Cuentan que una vez, un estudiante salió con sus amigos un Jueves por la noche. La ciudad universitaria hacía que todos tuviesen una cosa en común: ninguno era de la ciudad y sus familias estaban lejos. Decidieron ir a la tierra de nadie de Manhattan y aterrizaron en el Jessy y entonces tropezó con ella. Estaba con sus amigas jugando al billar y ante la dificultad que tenía ella de darle en aquella posición a la bola, el joven estudiante le indicó su sistema y acertó. Mientras sus amigos bailaban, los dos se sentaron y conversaron toda la noche.
Veinticinco años después, los dos no recordaban lo que se contaron, sólo supieron que no dejaron de mirarse. En un extraño impulso, él rozó su cara mientras ella cerraba los ojos con la expresión de deseo que aquella caricia jamás terminase.
En el Jessy sonaba la canción Thinking in you y a continuación These black eyes. Se dieron un beso fugaz y decidió acompañarla a sus casa. Era estudiante como él, compartía piso con una compañeras y ese año se graduaba en lenguas clásicas. A cada paso se besaban y al llegar al portal y cerrar la puerta el beso se prolongó en forma de rezo eterno. Según me contaron en el Jessy, ella le miró como nunca le habían mirado y mientras le acariciaba le suplicó que nunca cambiase y él le dijo que le quería sin poderlo explicar.

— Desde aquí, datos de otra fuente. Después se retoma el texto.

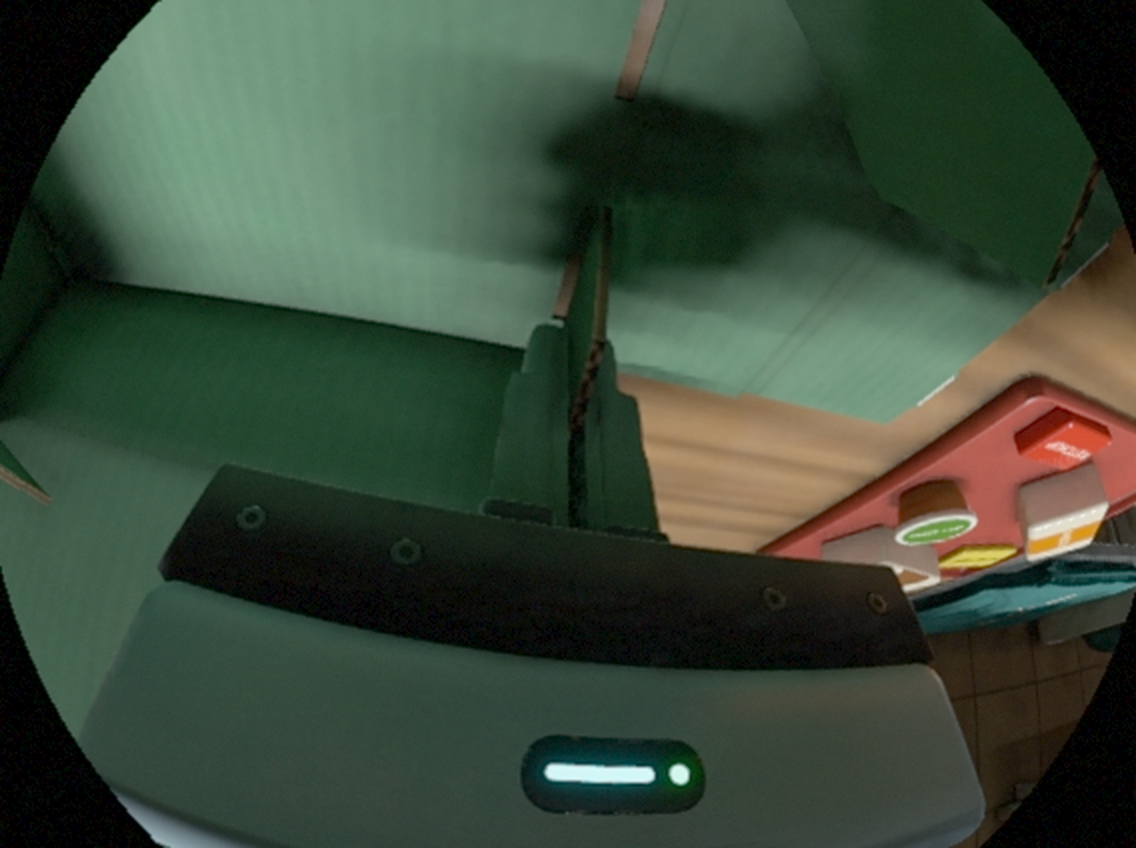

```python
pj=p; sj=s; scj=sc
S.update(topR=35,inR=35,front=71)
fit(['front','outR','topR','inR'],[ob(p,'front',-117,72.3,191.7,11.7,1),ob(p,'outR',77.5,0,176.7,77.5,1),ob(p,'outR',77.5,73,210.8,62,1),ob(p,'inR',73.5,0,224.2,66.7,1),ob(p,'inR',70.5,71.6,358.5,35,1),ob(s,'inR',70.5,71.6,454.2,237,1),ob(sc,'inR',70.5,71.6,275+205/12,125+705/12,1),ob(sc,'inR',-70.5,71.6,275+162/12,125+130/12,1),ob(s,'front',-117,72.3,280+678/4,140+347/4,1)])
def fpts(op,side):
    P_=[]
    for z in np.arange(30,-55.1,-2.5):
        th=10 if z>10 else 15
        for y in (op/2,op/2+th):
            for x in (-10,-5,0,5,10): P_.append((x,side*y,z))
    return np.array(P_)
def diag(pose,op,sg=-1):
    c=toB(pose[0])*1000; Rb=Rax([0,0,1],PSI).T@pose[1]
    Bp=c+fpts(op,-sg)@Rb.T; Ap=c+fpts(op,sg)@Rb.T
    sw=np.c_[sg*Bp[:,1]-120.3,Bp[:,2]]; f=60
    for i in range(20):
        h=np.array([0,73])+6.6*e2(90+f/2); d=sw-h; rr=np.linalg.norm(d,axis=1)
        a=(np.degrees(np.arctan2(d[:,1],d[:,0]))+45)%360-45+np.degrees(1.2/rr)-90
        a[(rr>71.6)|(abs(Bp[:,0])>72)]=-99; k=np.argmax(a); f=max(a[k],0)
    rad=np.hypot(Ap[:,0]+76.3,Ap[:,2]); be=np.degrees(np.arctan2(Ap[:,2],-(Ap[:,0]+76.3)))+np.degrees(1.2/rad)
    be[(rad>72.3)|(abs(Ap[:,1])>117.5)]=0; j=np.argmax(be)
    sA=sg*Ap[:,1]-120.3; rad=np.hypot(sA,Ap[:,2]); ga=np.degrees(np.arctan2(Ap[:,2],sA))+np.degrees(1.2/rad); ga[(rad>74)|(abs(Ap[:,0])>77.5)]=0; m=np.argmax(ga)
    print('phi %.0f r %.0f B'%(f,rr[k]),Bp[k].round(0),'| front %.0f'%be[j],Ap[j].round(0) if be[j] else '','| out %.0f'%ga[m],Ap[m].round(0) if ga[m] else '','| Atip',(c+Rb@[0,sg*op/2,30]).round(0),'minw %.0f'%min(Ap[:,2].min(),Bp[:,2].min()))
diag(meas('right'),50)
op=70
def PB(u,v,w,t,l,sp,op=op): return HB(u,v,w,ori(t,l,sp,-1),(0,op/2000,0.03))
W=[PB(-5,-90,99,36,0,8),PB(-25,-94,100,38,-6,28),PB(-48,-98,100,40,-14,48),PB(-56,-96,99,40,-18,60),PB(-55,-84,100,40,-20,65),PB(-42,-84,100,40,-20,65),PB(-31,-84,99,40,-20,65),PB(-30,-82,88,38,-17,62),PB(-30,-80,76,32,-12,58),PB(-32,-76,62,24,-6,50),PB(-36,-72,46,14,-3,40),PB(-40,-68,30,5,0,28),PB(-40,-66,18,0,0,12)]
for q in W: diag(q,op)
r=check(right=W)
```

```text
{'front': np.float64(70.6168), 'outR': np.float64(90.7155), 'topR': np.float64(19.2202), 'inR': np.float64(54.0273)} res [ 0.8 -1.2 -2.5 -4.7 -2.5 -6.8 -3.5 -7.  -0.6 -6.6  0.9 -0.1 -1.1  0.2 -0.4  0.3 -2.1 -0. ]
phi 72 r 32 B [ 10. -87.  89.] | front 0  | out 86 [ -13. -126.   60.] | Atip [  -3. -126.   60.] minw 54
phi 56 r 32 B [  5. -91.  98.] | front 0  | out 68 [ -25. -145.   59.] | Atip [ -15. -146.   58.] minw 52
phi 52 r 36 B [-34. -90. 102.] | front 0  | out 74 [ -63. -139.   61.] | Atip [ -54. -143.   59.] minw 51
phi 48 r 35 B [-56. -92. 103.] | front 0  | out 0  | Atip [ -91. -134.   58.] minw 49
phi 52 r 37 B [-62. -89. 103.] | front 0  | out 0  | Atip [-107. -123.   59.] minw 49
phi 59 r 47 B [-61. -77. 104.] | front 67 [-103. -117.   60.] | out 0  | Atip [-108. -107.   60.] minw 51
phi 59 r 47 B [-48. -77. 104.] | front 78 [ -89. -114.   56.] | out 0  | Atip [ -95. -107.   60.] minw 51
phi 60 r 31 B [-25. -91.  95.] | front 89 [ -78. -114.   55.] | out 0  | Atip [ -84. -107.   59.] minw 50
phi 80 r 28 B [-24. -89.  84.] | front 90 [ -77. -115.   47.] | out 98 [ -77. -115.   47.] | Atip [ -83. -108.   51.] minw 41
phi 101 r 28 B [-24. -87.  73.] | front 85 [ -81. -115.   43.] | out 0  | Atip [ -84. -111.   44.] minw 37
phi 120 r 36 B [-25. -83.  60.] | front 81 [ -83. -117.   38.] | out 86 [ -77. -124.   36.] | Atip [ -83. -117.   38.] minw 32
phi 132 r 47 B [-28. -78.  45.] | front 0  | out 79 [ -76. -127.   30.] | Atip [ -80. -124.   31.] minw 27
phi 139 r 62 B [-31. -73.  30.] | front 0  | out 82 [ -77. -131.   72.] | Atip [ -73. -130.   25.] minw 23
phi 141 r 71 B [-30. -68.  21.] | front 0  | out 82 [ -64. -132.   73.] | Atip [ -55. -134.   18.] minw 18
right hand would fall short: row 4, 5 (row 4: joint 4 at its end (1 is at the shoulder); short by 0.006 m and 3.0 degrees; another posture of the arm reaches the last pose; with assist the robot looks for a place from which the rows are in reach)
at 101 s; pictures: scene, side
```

Dicen los de la barra, que la pareja se citó al día siguiente en una cafetería con nombre de ciudad africana y que acudieron puntualmente con la inseguridad de si lo habían soñado. Pero no, el sueño era real, según Tayler, los vio mirándose en silencioso diálogo. Alguno dicen que su historia duró lo que dura una vela encendida, el tiempo que tarda una vela en consumir la mecha y la cera. Los clientes de las mesas decían que él la siguió queriendo muchos años mientras ella no tardó en olvidarle.
Nunca se sabía, porque en el Jessy se contaban mil y una historias que pasaban a ser leyenda.